Radyo Sincero Pagadian (DXWO)
- Pagadian; Philippines;
- Broadcast area: Zamboanga del Sur
- Frequency: 99.9 MHz
- Branding: 99.9 Radyo Sincero

Programming
- Languages: Filipino, Cebuano
- Format: Contemporary MOR, News, Talk
- Network: Radyo Sincero

Ownership
- Owner: Times Broadcasting Network Corporation
- Operator: ABJ Broadcasting Services

History
- First air date: 1992
- Former names: Power 99 (1992-2016); Radyo BisDak (2016-2026);

Technical information
- Licensing authority: NTC
- Power: 5,000 watts

= DXWO =

DXWO (99.9 FM), broadcasting as 99.9 Radyo Sincero, is a radio station owned by Times Broadcasting Network Corporation and operated by ABJ Broadcasting Services. The station's studio is located at the 2nd Floor., Bajamunde Bldg, Warlito Palmones St, Barangay. Santiago, Pagadian.
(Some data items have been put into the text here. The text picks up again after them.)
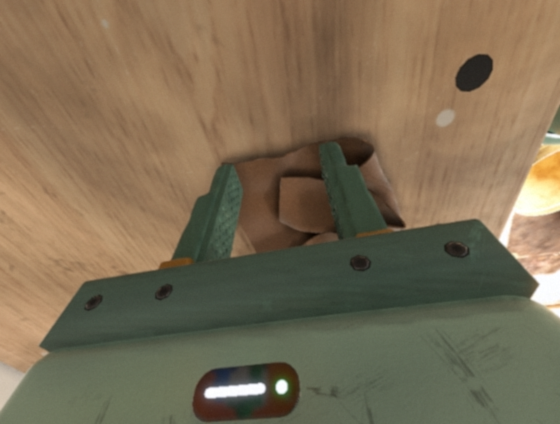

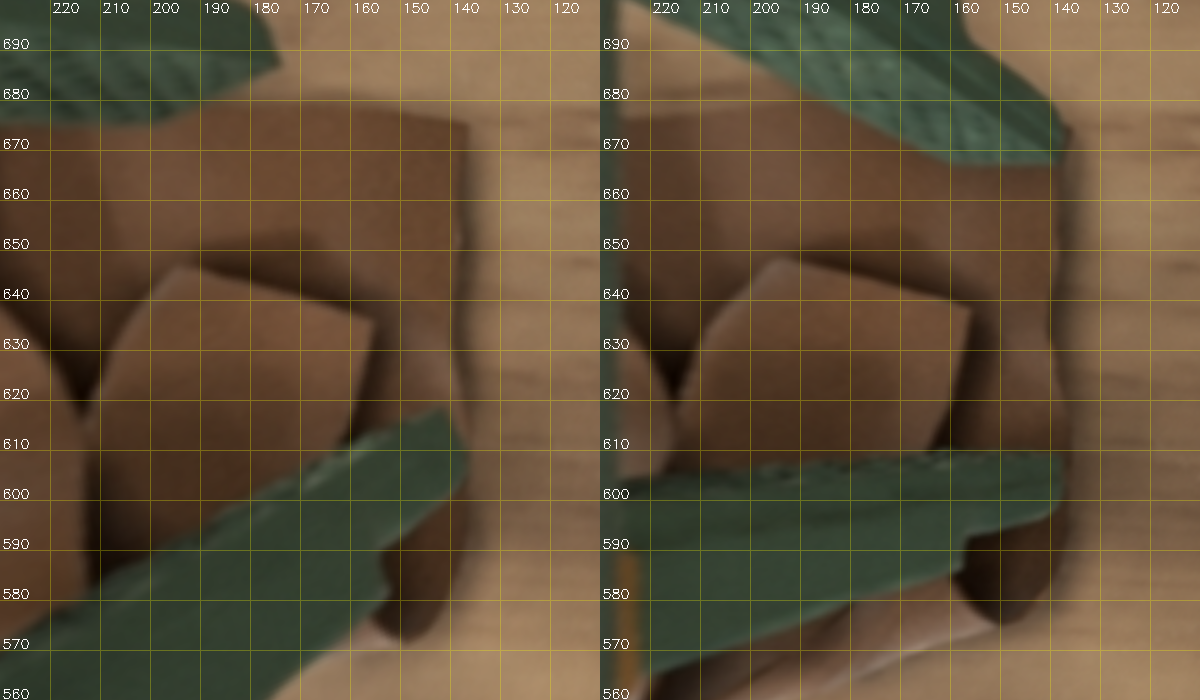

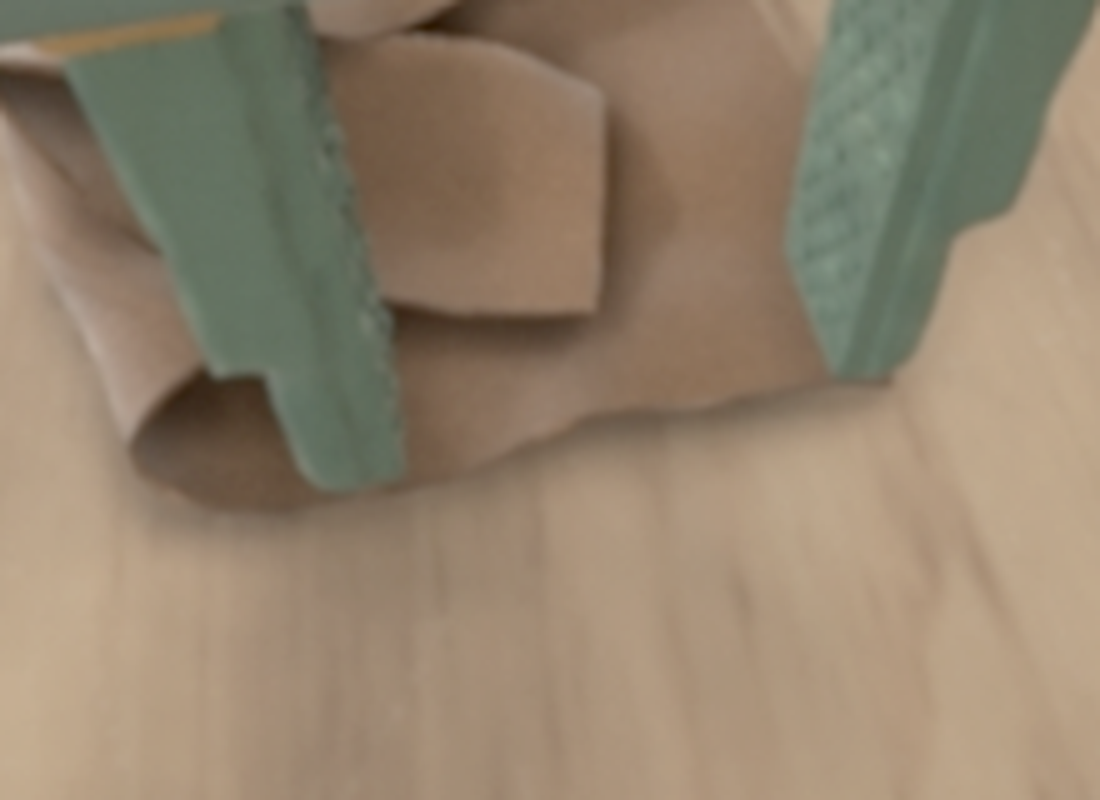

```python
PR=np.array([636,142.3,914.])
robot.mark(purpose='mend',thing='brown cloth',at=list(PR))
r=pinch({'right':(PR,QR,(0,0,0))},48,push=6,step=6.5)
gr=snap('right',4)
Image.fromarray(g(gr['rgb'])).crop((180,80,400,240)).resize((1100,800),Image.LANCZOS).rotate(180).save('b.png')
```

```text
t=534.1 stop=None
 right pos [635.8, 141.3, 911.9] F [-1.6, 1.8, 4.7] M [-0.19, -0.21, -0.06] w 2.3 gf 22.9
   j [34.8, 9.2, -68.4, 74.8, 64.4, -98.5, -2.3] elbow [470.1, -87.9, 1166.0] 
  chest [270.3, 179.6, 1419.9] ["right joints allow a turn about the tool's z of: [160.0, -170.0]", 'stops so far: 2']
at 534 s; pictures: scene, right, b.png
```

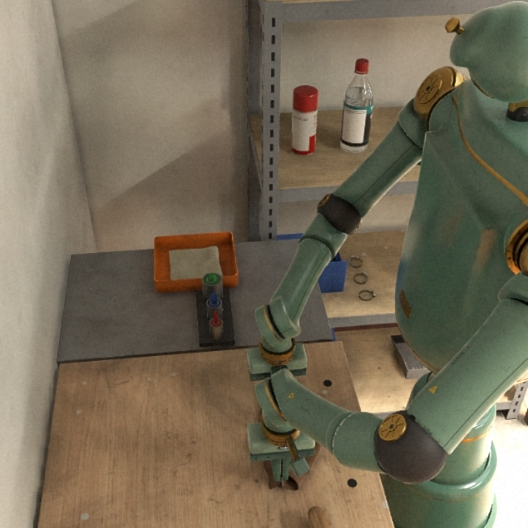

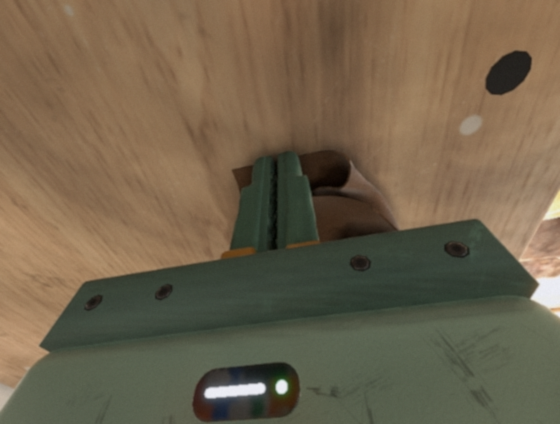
Radyo Sincero used to broadcast on 95.5 FM from its inception in February 2025 to May 10, 2026. It transferred to its current frequency the following day.

==Incidents==
On September 13, 2000, at around 7:00 p.m., an explosion, apparently caused by an improvised bomb, occurred near the door of the station, which was then located on the fourth floor of the Aderico Optical Building.